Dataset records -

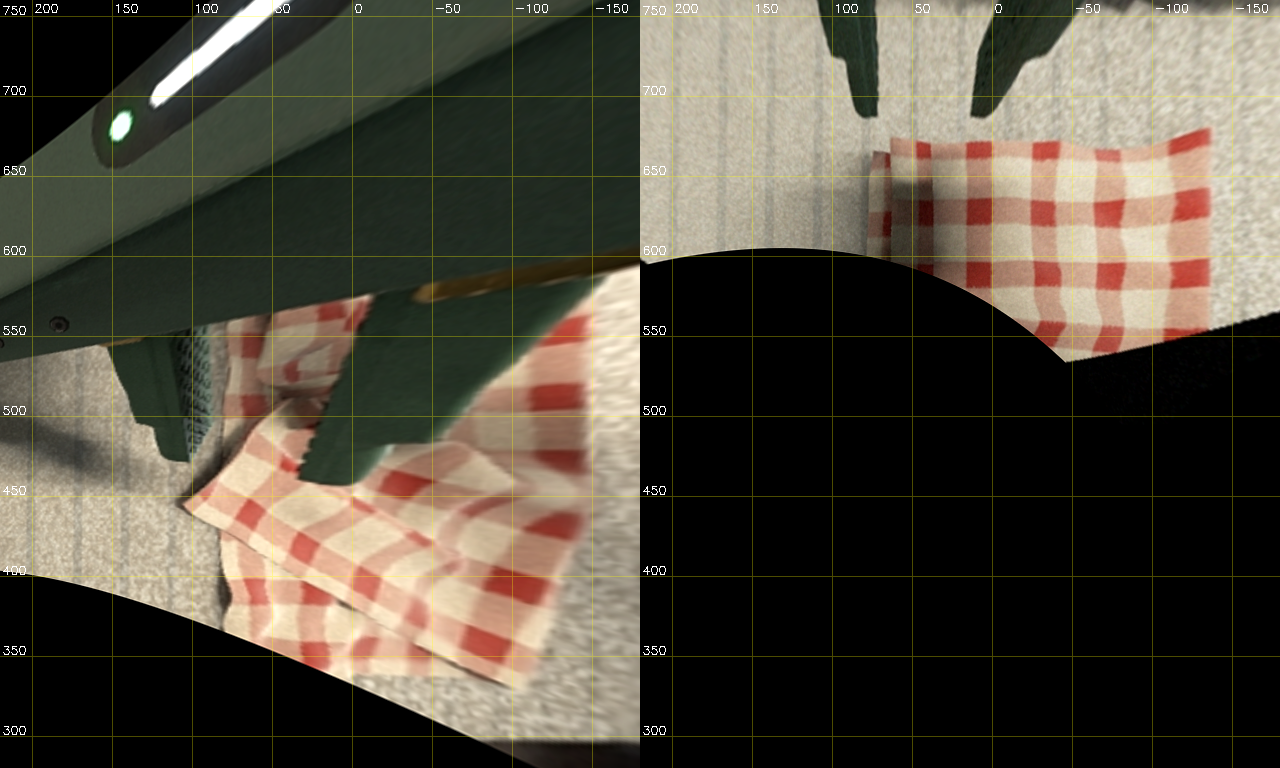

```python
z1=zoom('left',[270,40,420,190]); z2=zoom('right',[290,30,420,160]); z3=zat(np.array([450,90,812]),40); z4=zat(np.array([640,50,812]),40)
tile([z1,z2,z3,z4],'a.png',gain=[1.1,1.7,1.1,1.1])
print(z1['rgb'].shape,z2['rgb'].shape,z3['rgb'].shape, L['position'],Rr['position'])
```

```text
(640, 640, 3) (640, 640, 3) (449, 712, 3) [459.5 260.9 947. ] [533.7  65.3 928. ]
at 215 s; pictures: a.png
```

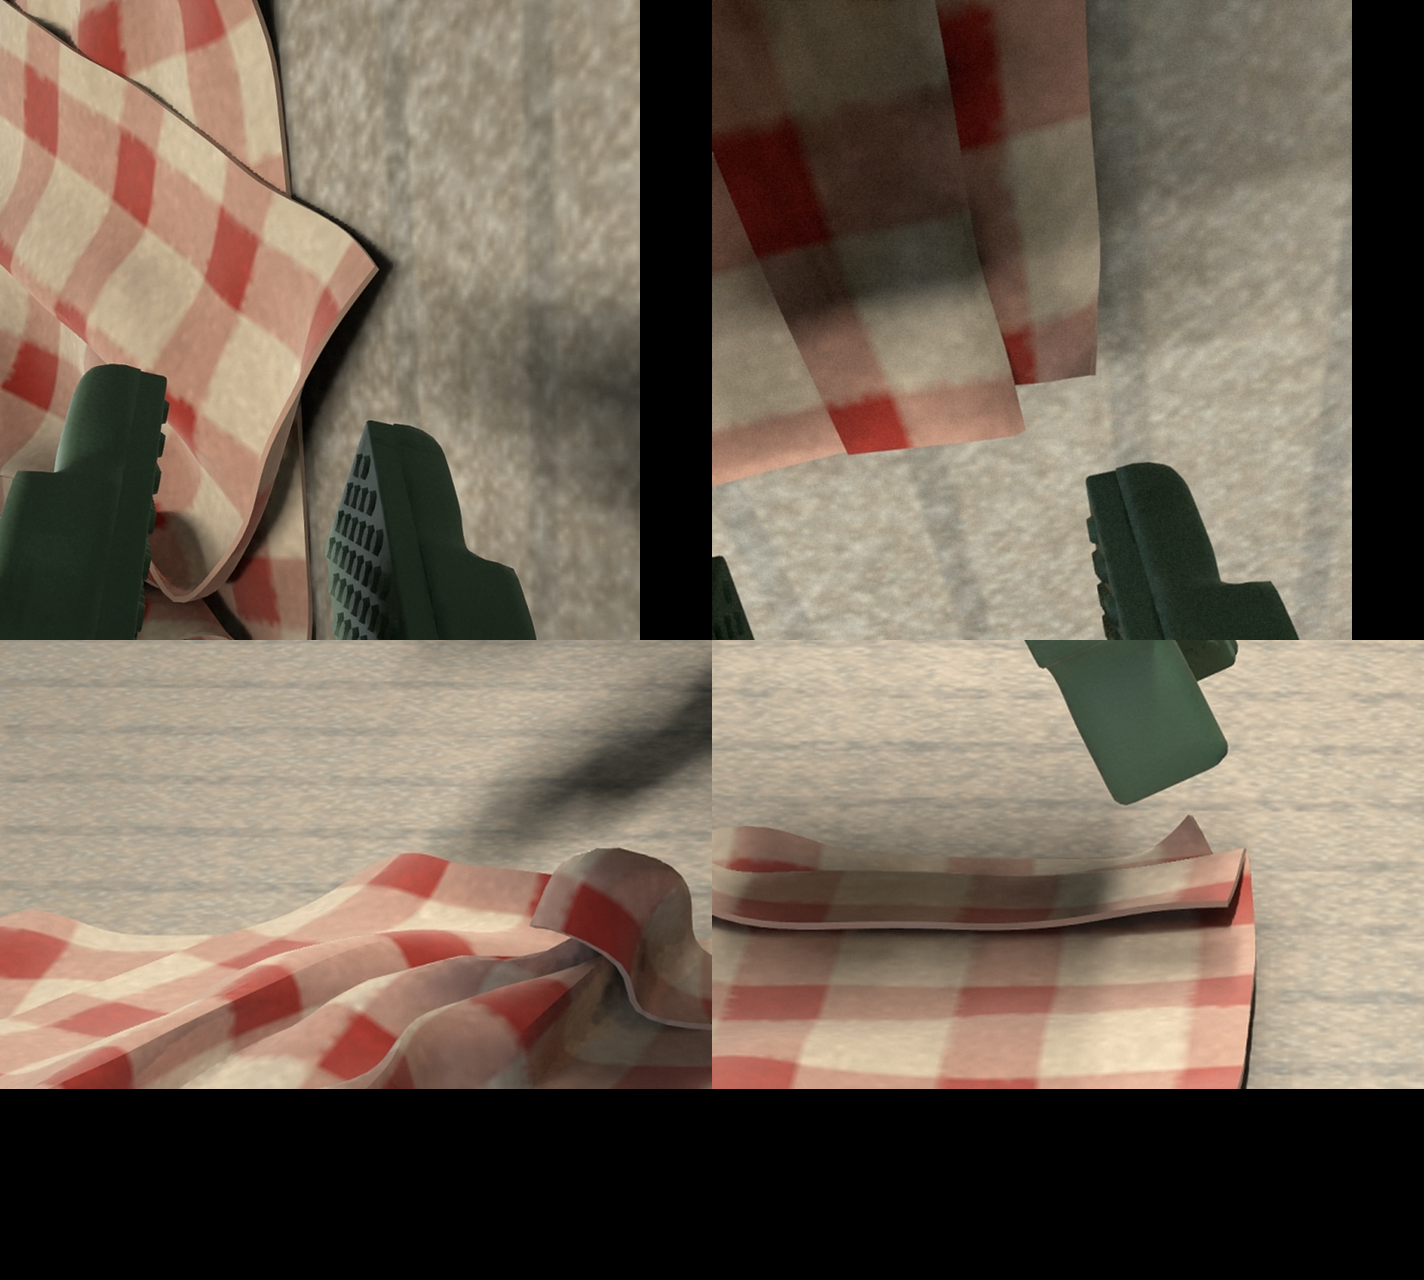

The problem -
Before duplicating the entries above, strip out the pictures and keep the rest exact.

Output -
```python
z1=zoom('left',[270,40,420,190]); z2=zoom('right',[290,30,420,160]); z3=zat(np.array([450,90,812]),40); z4=zat(np.array([640,50,812]),40)
tile([z1,z2,z3,z4],'a.png',gain=[1.1,1.7,1.1,1.1])
print(z1['rgb'].shape,z2['rgb'].shape,z3['rgb'].shape, L['position'],Rr['position'])
```

```text
(640, 640, 3) (640, 640, 3) (449, 712, 3) [459.5 260.9 947. ] [533.7  65.3 928. ]
at 215 s; pictures: a.png
```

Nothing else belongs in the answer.